Ольга Ивановна (Почивалин) - страница 3

У окрашенного охрой парадного и тесовых Борот 93-го номера снег не только расчищен лопатой, но и подметен - ни соринки, ни снежинки, все ободрано редкой жесткой метлой. Хозяйка, а скорее всего хозяин - человек аккуратный, трудолюбивый и, должно быть, немножко скучноватый. Какие же глупости приходят в голову!..

Стучу в обитую войлоком дверь, прислушиваюсь.

Доносится какое-то шарканье, что-то падает - впечатление такое, словно там, за стеной, передвигают мебель; хочу постучать снова и отступаю перед открывшейся дверью.

На уровне моих глаз радостно вспыхивают большие синие глаза в удивленно захлопавших ресничках, на льняной голове алеет капроновый бант.

Выпустив крючок, славный человечек лет трех-четырех в зеленом трикотажном костюмчике и белых валенках, слезает с табуретки и, обознавшись, смотрит на меня со спокойным недоумением.

- Здравствуй. Как же тебя звать?

- Тома, - показав крупные молочные зубы, сообщает маленькая хозяйка.

- А мама где?

- На работе.

- А папа?

- На работе.

Утратив всякий интерес к моей особе, Тома оттаскивает от двери табуретку, садится за стол, подперев кулачками голову, и потешно вздыхает.

- А когда мама придет?

- Скоро. У нее завтра воскресенье.

- Завтра не воскресенье, Тома. Завтра среда.

- А у нее - завтра. У папы было воскресенье, а у мамы - нет.

- А тебе мама велела незнакомых пускать?

- Нет.

- Зачем же ты меня пустила?

- Я думала - мама, - честно признается Тома.

- Вот что, Тома, закрой за мной. Я похожу, а потом опять приду. И мама твоя как раз придет. Ладно?

- Ладно.

Возвращаюсь час спустя, полагая, что хозяйка ужо пришла, но открывает по-прежнему Тома. Она все так же проворно слезает с табуретки, придерживаясь за косяк двери, синие ее глазенки смотрят разочарованно, но ужо без удивления.

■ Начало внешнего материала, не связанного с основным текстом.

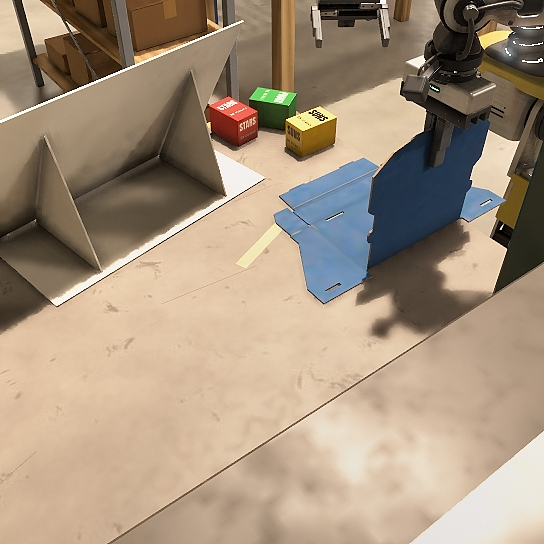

- Вот и я! - постукивая ботинками, бодро объявляю я и протягиваю кулек с подарками. - А это тебе.

Тома вскидывает на меня глаза, собираясь, кажется, произнести заученное слово благодарности, но из прижатого к зеленой кофточке кулька шлепается толстая, в нарядной обертке конфета, и тут уж не до формальной вежливости.

- Это все мне? - недоверчиво спрашивает Тома, высыпав на стол горку конфет и положив рядышком плитку шоколада.

- Тебе. Ешь на здоровье.

Пухлые с розовыми заплывшими ноготками пальцы опытно разворачивают обертку и замирают, - А ты кто?

- Дед-мороз.

Синие глаза на секунду округляются, и тотчас в них вспыхивают два золотых лукавых солнышка.

- Вот твоя и неправда! - Тома довольно хлопает в ладоши, с жестокой детской прямотой объясняет: - У деда-мороза - борода и усы, а ты лысый.